Al Jazeera
.............................................................................................................................................................................................
Colombo had previously said that it would not allow a three-member UN panel appointed by Ban Ki Moon to enter Sri Lanka to look into the alleged war crimes. Instead Mahinda Rajapaksa, Sri Lanka's president, set up the Lessons Learnt and Reconciliation Commission (LLRC), a national body to carry out investigations.
Doubts over the LLRC's impartiality prompted major human rights groups to refuse to work with it. But the foreign ministry on Sunday announced that it had reversed its position, saying that foreign investigators are welcome to take part in the inquiry.
"In the event of the panel of the Secretary-General wishing to present representations to the commission, the Ministry of External Affairs will make the arrangements that are necessary to enable the panel to do so," the ministry said in a statement.
"This position has already been conveyed through diplomatic channels, to the United Nations in New York," the ministry added, without giving any details.
Body criticised
The LLRC has been widely criticised by international human rights groups for lacking independence from the Sri Lankan government, which has been accused of violating the laws of war in its crushing defeat of the Tamil Tiger separatists after a quarter of a century of civil war.

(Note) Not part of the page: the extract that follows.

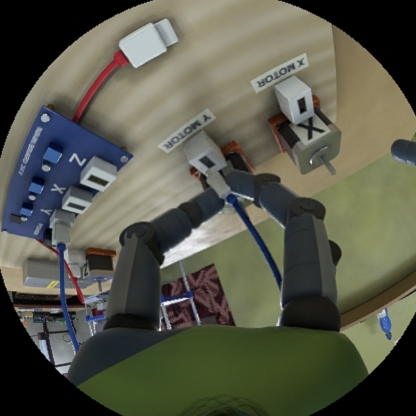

After the conflict, the UN had hoped to send an "expert panel" to Sri Lanka to report back to the UN secretary-general, but the Sri Lankan government blocked it, saying that war crimes investigations were a national matter.
James Ross, a legal expert at Human Rights Watch, told Al Jazeera that the Sri Lankan government is not capable of carrying out credible investigations alone. "One hopes that they have now recognised that this expert panel is an important body," he said.
"The Sri Lankan commission does not really have credibility. It won't conduct impartial investigations. If the Sri Lankan commission could be of assistance to the expert panel that would be useful."
Fresh doubts
But in Sri Lanka, experts doubted that the UN investigators will be allowed to operate freely even if they are allowed into the country.
"There is no point in the UN panel coming here, if it is only allowed to meet only the LLRC and not allowed to meet the civil society and people affected by the war and to travel around the country," a political analyst told the Reuters news agency, asking not to be named fearing repercussions.
"The submissions the LLRC have got is mostly on reconciliation for the future and not what happened in the last day of the war. The U.N. panel is meant to see what happened in the last day of the war."
The expert panel is not be mandated to issue a formal report, but would instead present their findings to the UN secretary-general.
Sri Lanka has faced sanctions over its failure to set up an independent probe into alleged war crimes, with the European Union withdrawing trade concessions worth $150 million a year over the issue.
U.S. diplomatic cables, released by the Wikileaks website, also put the alleged human rights abuses in the spotlight, revealing that the United States believes there is little prospect Sri Lanka will hold anyone accountable for the bloody end of the war because top government figures are involved.